Taking a Ride
Hit the Road with Chicago’s Craziest Bicycling Subculture
Chicago magazine, July 2013
On an unseasonably cold Saturday morning in May, the sunlight is still thin and the streets of Evanston are nearly empty, aside from the occasional bleary-eyed dog walker or jogger. But inside the Starbucks on Dempster, 20 wide-awake cyclists are engaging in their weekly preride ritual.
Sipping coffee, they’re decked out from helmet to bib shorts in fluorescent formfitting materials that leave far too little to the imagination. There’s lots of backslapping, loud greetings, and joking around. Cycling shoes clack across the floor like a recital of tap dancers. These are the men (yes, on this day they’re all men) of Team Judson, one of the most hardcore groups of long-distance bicyclists in the Chicago area.
Although they might look the part—from their wiry builds and toned baby-bottom-smooth legs (the better to reduce drag) to their team uniforms (called kits)—and some race competitively, they aren’t pro cyclists. The tight-knit group includes CEOs, engineers, lawyers, a college administrator, and a brain surgeon. Gray hair is not in short supply: Most of these guys are baby boomers or older Gen-Xers with plenty to spend on bikes that can cost as much as cars.
“Who invited winter to stay around? It’s May,” says one rider, complaining about the 46-degree temperature.
“Man the fuck up!” another shoots back with a grin.

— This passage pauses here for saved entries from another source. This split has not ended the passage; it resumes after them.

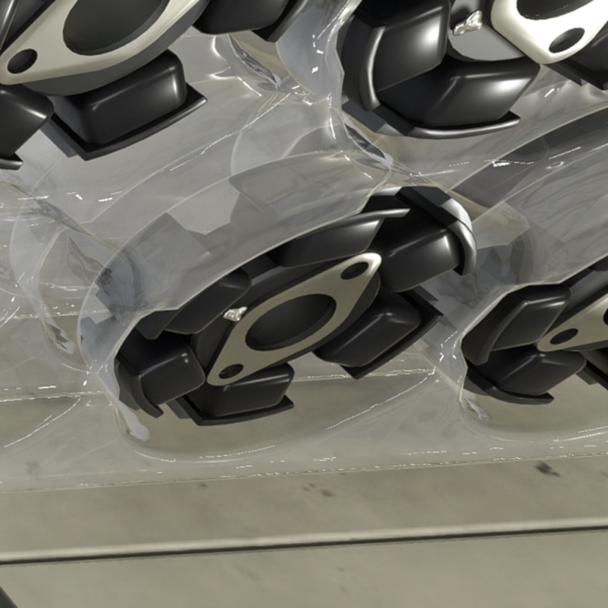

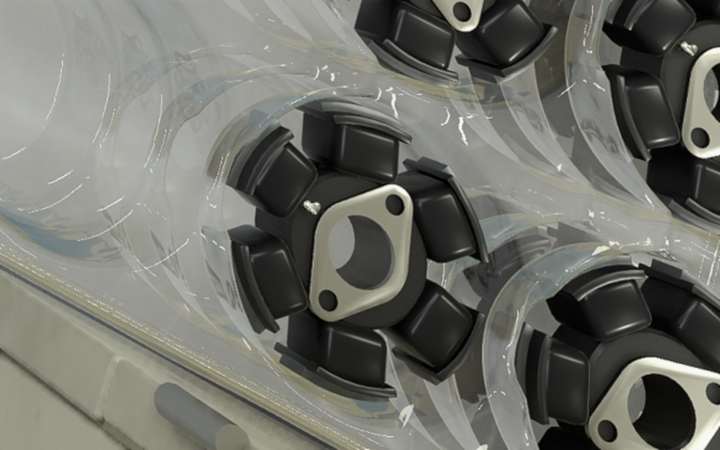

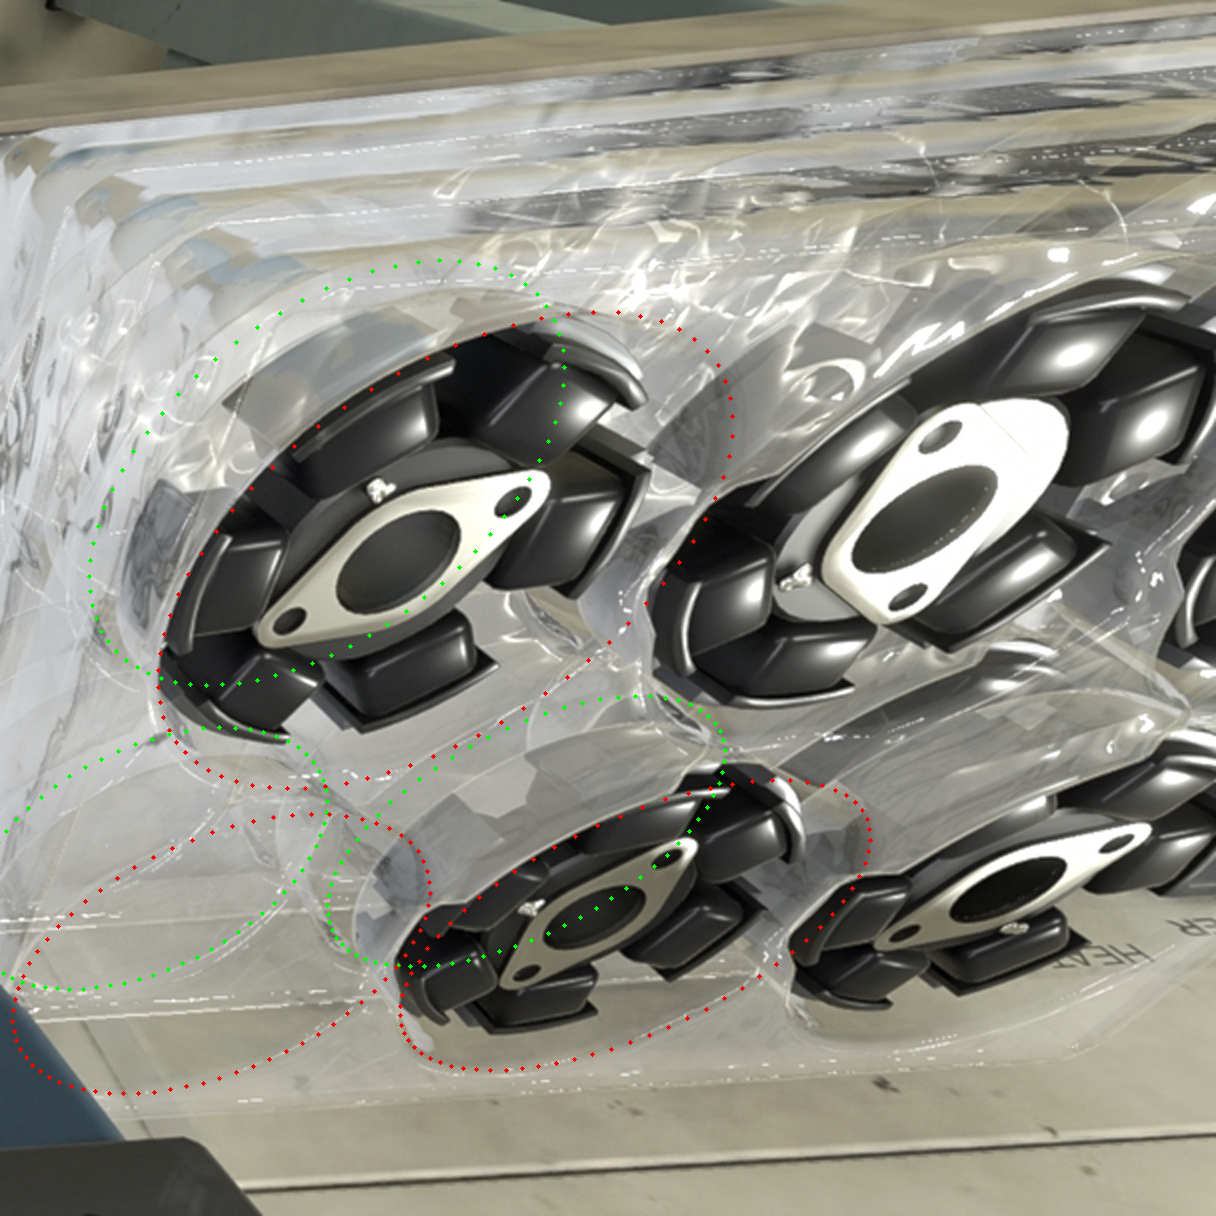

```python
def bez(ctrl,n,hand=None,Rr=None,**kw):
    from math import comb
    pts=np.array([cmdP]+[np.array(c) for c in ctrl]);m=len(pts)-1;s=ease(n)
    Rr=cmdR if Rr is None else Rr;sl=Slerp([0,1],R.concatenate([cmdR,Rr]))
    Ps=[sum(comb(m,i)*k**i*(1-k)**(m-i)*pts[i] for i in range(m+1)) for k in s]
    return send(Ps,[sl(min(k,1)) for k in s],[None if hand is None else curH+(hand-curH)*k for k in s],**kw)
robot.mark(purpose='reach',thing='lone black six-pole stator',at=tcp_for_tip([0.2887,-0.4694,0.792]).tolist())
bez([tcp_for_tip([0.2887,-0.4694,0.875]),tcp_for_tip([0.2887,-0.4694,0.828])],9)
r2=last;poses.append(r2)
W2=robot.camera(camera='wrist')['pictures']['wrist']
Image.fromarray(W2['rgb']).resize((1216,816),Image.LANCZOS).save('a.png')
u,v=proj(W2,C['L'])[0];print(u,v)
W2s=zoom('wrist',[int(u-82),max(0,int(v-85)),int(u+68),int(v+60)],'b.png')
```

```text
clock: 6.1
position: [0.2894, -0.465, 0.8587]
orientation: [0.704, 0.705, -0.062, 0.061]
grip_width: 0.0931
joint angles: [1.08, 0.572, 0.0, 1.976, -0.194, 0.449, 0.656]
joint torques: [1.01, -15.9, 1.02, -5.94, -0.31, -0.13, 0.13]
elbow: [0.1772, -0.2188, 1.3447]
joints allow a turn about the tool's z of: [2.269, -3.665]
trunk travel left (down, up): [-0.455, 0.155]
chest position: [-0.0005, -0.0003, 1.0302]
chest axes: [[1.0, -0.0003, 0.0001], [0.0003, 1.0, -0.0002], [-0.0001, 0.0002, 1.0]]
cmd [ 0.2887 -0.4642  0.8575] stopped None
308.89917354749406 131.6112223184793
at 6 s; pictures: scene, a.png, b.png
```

As the clock nears 7:30, the men toss out their cups and file outside to the line of shiny bicycles leaned up against parking meters and planters. These aren’t your average Schwinns. No self-respecting Team Judson cyclist would be caught dead riding a basic off-the-rack road model. For many, it’s a customized, ultra-accessorized bike that costs at least $10,000. While bespoke bikes give a performance edge, they’re also status symbols, like luxury cars or fine jewelry.

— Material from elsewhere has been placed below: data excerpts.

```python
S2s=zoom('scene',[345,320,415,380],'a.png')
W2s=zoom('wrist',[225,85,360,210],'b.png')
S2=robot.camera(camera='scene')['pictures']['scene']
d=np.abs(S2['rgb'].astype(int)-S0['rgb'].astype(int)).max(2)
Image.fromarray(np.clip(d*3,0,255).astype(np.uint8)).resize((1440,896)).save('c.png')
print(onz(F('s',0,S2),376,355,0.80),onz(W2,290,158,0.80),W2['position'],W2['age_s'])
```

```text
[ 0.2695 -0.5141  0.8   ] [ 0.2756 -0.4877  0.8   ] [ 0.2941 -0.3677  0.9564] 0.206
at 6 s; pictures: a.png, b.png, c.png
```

The riders’ teasing turns to Todd Wiener, 52, a lean environmental lawyer who cofounded Team Judson back in 1989. “You’re not really going to ride that, are you, Todd?” someone says with mock disapproval about Wiener’s bike, a model that was in style about 10 years ago.
“I have to!” replies Wiener defensively. “My other bike’s on the way back from Asheville!” (He had gone to North Carolina for a ride a few days earlier.)

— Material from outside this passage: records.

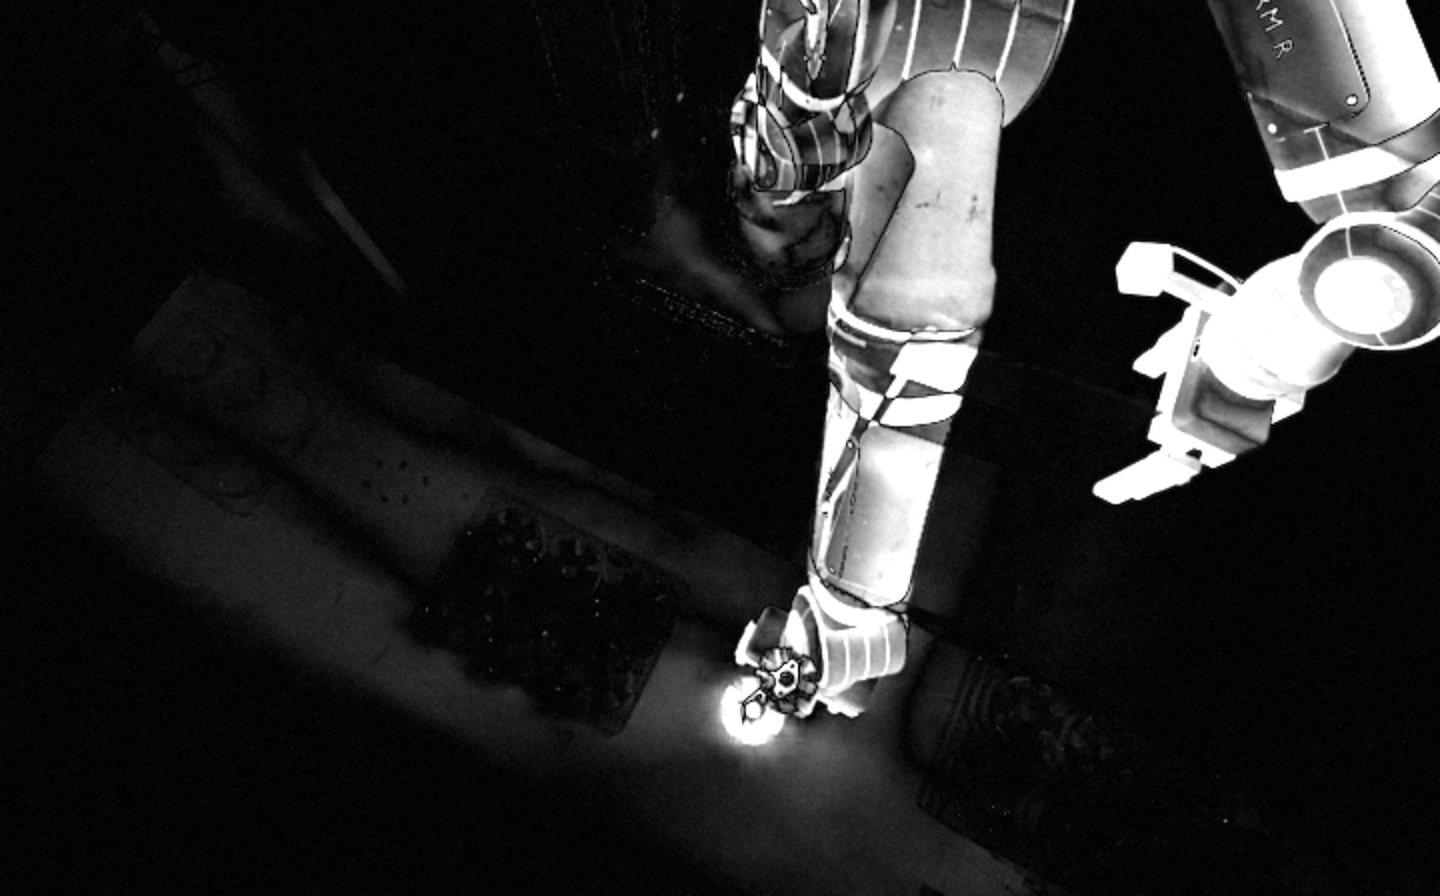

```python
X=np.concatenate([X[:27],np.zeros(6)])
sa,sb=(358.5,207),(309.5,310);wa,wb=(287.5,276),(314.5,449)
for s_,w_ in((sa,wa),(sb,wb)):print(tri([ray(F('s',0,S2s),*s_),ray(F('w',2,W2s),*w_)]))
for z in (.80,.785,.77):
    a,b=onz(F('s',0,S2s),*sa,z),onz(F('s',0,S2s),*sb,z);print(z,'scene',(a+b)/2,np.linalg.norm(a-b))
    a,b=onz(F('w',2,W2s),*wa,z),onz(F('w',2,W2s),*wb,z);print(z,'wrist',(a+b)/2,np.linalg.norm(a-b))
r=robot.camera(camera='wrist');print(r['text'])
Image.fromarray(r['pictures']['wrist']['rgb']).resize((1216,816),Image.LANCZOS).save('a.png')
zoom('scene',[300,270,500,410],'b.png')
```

The riders straddle their bikes, adjust their gloves and helmets, and fiddle with their bike computers. Then they push off from the curb and take off down the street. Within moments they’re speeding away, bunched together like a swarm of bees, the clicking of gears filling the air. Their destination: maybe as far as Kenosha, Wisconsin, 50-plus miles away. Maybe farther.
As they pedal north along Sheridan Road for their roughly three-hour rides, other cycling groups like theirs often merge with them. For around Chicago—and especially in the North Shore—group long-distance biking has become all the rage. Ethan Spotts, marketing director of the Active Transportation Alliance (formerly the Chicagoland Bicycle Federation), estimates that there are 200 cycling groups across the area, many of which have sponsorship ties with high-end bike shops. (Team Judson isn’t linked to any store.)
While the routes, intensity, and distances differ, the most serious of these groups share one thing: the near obsessiveness of their members. They have become hooked on cycling as a way to stay in shape, to relieve stress, and to experience the twin joys of competition and camaraderie. “There’s definitely a social component to it, and a real sense of community,” says wire-thin Judson regular Cliff Golz, 37, the assistant dean of students at Loyola University.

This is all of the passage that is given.